Coronavirus pummels Philippines to worst crash on record

Ian Nicolas Cigaral - Philstar.com
Coronavirus pummels Philippines to worst crash on record
MRT-3 commuters at North Ave. Station enter a train coach on September 14, 2020.
The STAR / Michael Varcas

MANILA, Philippines (UPDATE 12:14 p.m., Jan. 28) — The Philippine economy expectedly shrank the largest on record last year after the coronavirus pandemic messed not only with the country's hard-earned economic laurels but also with its ambitions to become a middle-income economy under President Rodrigo Duterte.

The health crisis’ impact was so severe that the slump in gross domestic product (GDP), which hit 9.5% year-on-year, beat even the previous record of 7% contraction during the twilight years of Marcos dictatorship in 1984. Going way back, last year's performance was the worst since records started in 1946.

Worse, scars left by the coronavirus and lockdowns it proliferated are likely to linger in the economy. In current prices, the pandemic wiped out P1.5 trillion from 2019 GDP, reflecting the daunting task ahead for the Duterte administration that pledged to restore all these losses by 2022, its last year in office.

Last year’s performance fell within a government’s revised target of 8.5-9.5% contraction.

Not all were bleak on Thursday’s report from the Philippine Statistics Authority though. In the fourth quarter alone, GDP contracted 8.3% year-on-year, continuing a slow rebound from recession that started in the second quarter. From the third quarter, GDP gained 5.6% after lockdowns were eased, consumers were allowed to go out and more businesses reopened.

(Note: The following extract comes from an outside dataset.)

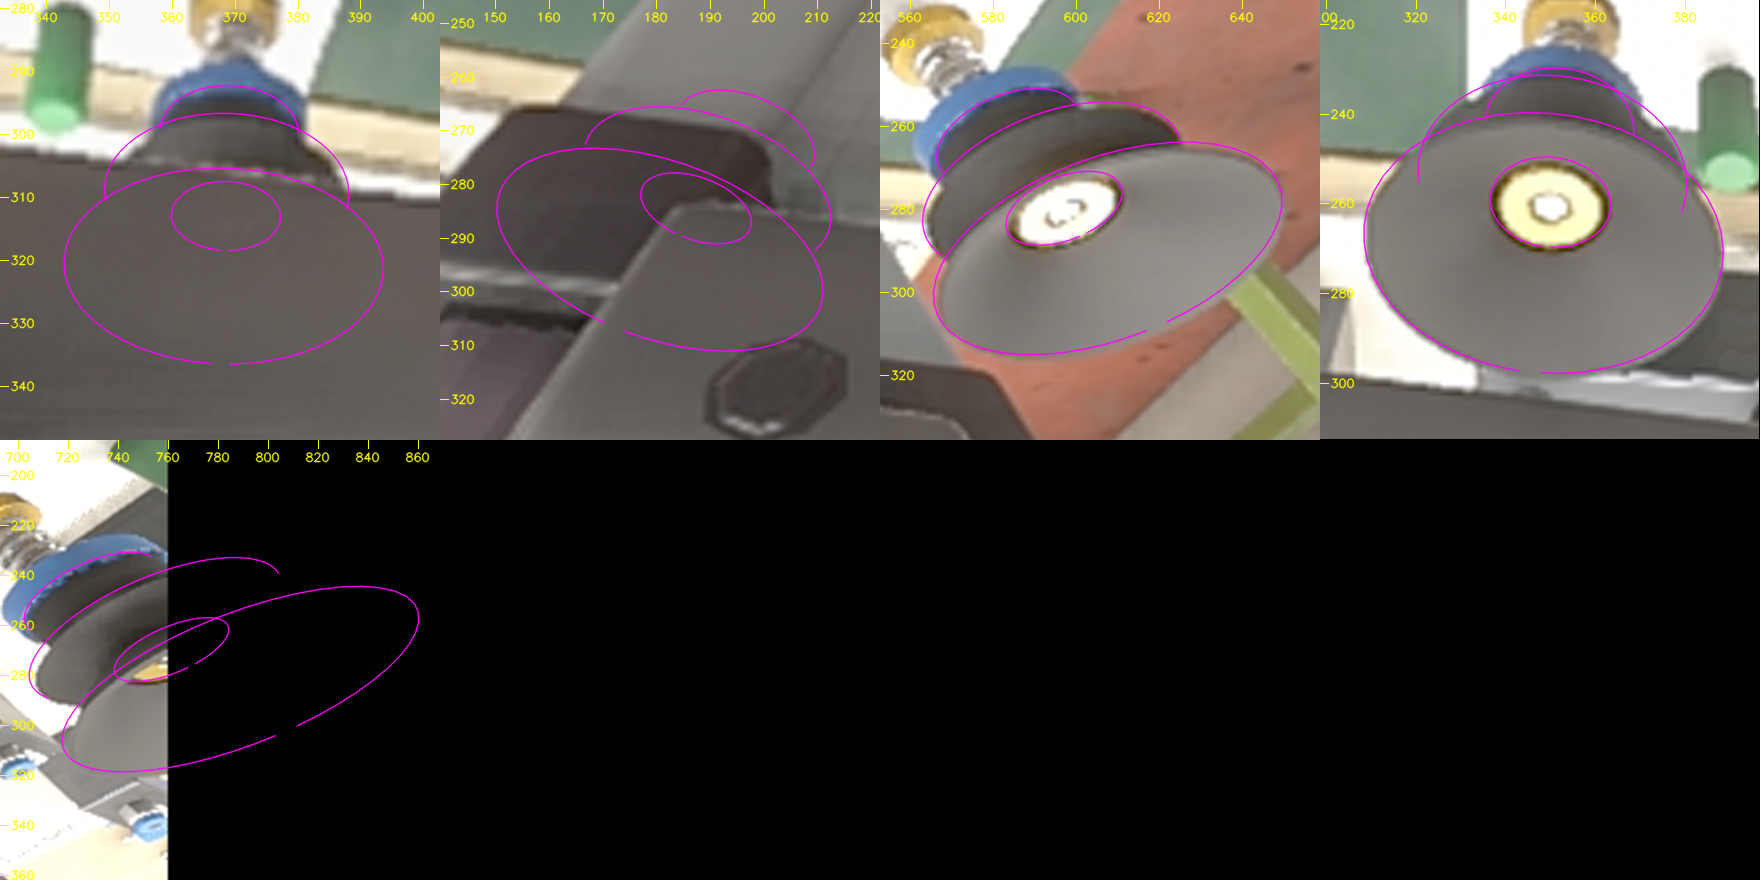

That said, Steven Cochrane, Asia-Pacific economist at Moody's Analytics, believes sluggish pace of vaccine procurement and the lack of convincing fiscal stimulus would still hurt Philippines' prospects this year.

"Given the slow pace of vaccine acquisition, the moderate fiscal stimulus so far, and the very deep downturn in the first half of 2020 due to the extensive quarantines, I expect that GDP will not fully recover to its previous peak in 2019Q4 until the end of 2022," Cochrane said in an email before the data was released.

"To put this in perspective, if the forecast plays out as we expect, the Philippines will be the last of the Asia-Pacific countries to fully rebound and attain a GDP level above 2019Q4," he added.

Investors, who initially were set to recover some lost ground in recent days, turned skittish with the GDP report. The Philippine Stock Exchange index inched down 0.17% or 11.17 points to close at 6,851.44.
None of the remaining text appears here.